Step 5: Floculation Weeeeee


Time for some filtration. Now you need to move your newly treated water through a series of filters for about 45 minutes. Should look a little something like this. 








Step 6
Almost There.... Final Phase: The Settling Tank. Any particles that weren't filtered during floculation now have an hour to naturally fall to the bottom of the tank. Thanks again Gravity! 






Step 7

A wee-bit 'o chlorine never hurt anyone in the North or South. Treat your water with some chlorine and send it off to the happy residents of your rural Southern village for less than $2 dollars a month. Families will now have more money to spend on food, education, and quality of life but best of all, their children are no longer at risk for water born diseases. 






Final Note
Beware the Cow
Cows, horses and erosion are what screwed your water up in the first place so keep them away from the water source!


Curiosity Kills

“Cuidate Chica” Be Careful Girl

Our truck rambled into the hills of Tegucigalpa, the capitol of Honduras. Dan and Antonio, the directors of Agua Clara (a water treatment project here in Honduras) had been talking in rapid Spanish for some minutes, and as I drifted in and out of thought, I had barely noticed that the phrase, Cuidate, was meant for me.
The situation in Honduras has grown more dangerous since the coup this past June. Today I learned that Honduras is in fact the second most dangerous place in the world to be a journalist, right behind Mexico.
What’s scarier, however, are the numbers.

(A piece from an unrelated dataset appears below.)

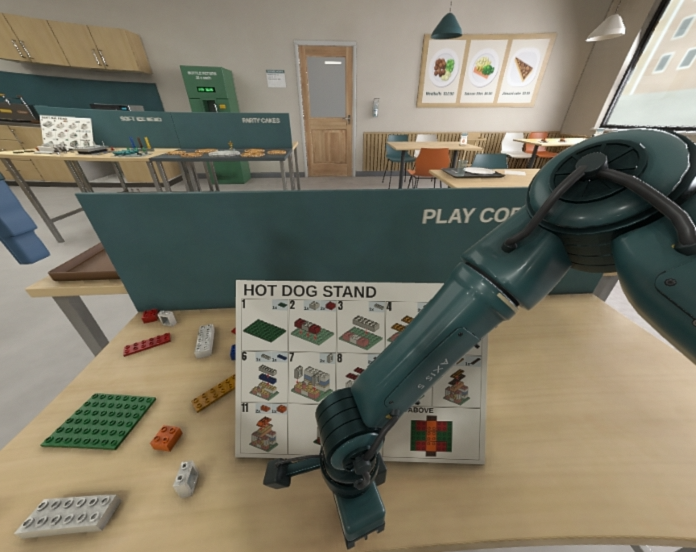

Mexico: population> 180 million, journalists killed in the past year?    10

Honduras: population<7 million, journalists killed in the past year?    9

How is it possible that a country a fraction the size of Mexico has nearly the same level of danger for journalists? Just under a day in Honduras’s capital has taught me that corruption here is beginning to rival that of Mexico. The most popular musicians weave political connotations into their lyrics only to have their concerts disbanded by fatal tear gas initiatives. Bus drivers are decapitated on a daily basis. And each daily paper inevitably contains at least one dead body sprawled across its front page. And on the heels of the last major coup where teachers, artists, and policy makers were murdered, kidnapped, or simply run out of the country, it is no wonder journalists have become prime targets.

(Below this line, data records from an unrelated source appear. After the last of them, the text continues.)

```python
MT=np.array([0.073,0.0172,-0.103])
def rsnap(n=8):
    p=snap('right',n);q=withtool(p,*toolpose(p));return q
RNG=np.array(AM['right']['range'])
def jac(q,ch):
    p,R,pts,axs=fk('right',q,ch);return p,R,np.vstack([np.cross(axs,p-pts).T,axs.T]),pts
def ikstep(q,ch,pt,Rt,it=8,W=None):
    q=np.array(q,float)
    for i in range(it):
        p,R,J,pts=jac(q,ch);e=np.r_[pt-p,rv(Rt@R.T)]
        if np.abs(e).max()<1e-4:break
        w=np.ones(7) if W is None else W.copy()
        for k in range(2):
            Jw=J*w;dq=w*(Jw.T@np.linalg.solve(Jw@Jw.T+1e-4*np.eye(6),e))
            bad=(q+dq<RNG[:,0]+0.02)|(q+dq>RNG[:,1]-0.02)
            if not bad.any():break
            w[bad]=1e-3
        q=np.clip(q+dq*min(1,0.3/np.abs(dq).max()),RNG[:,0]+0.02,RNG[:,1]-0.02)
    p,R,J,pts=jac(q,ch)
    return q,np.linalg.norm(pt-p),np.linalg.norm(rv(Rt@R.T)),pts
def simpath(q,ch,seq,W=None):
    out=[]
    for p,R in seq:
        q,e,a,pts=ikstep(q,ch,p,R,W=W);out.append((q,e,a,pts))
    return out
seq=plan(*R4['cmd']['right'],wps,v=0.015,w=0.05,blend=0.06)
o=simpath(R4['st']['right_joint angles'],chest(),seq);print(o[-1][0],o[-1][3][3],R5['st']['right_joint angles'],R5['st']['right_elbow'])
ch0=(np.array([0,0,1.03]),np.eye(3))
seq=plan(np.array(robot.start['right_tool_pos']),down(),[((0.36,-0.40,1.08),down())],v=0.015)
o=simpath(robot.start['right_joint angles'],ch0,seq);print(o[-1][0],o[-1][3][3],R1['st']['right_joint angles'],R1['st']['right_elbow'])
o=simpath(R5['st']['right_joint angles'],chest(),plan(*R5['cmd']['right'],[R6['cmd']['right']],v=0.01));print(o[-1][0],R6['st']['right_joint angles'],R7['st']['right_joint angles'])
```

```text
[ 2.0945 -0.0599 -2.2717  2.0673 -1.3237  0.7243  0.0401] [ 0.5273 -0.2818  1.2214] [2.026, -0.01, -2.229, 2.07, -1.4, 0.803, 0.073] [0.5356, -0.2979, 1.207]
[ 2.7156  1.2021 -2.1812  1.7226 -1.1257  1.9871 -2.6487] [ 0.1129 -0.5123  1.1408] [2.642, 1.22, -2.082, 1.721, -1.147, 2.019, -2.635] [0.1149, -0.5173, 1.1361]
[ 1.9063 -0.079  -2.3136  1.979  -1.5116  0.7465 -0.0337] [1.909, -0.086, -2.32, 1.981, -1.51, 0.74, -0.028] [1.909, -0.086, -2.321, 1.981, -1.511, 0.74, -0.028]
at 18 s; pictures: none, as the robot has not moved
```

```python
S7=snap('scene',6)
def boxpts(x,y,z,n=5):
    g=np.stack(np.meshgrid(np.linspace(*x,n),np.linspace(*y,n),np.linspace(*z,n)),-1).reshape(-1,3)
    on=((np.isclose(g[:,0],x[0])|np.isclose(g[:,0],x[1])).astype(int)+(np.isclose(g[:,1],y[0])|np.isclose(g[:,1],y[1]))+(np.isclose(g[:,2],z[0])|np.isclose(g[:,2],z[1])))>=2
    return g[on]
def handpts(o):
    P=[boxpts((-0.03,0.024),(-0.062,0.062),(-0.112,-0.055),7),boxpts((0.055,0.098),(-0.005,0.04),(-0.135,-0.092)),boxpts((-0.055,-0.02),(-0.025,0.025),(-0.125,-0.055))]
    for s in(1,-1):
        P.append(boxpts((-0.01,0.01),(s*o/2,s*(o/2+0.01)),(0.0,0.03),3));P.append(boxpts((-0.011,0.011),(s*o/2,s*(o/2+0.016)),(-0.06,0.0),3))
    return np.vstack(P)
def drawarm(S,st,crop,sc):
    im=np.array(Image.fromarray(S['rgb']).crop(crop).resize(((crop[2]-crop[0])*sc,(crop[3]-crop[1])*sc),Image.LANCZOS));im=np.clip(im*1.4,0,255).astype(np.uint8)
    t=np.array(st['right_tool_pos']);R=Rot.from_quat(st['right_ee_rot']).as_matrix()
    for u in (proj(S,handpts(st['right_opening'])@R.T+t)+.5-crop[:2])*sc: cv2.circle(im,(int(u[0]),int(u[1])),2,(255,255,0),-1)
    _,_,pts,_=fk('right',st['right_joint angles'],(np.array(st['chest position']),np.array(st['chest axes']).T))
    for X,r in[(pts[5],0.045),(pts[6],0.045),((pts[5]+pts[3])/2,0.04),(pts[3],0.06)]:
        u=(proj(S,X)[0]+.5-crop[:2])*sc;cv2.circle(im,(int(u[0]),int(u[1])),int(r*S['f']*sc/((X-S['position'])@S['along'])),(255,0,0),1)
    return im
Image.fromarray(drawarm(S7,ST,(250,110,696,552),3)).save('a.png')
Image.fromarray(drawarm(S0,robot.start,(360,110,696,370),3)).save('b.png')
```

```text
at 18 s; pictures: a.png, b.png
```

Nobody likes questions when there are things to hide.


Tomorrow Aeriel and I will head two hours outside of the capital to live with a family who have JUST begun receiving clean drinking water thanks to the work of Agua Clara. I’m hoping to get a better picture of the water situation and the work facility AguaClara has installed but have also learned that this particular town is newly plagued by iron mine intruders. It is a hot button political issue well out of my range, as MediaGlobal is supposed to highlight the good things happening in the developing world. So as much as I am drawn to the environmental degradation I know I can’t and won’t touch it. All the same, the thought of an iron mine ruining a newly installed water treatment facility, the consequences of such a disturbance, how the people of this small town who have inevitably already lost children to water born diseases must feel…


As if reading my mind and all the questions swimming around inside it, Dan turns to me and says, “Say you’re a student and don’t go near the mines, if you start asking questions about those, they’ll have no problem killing you.”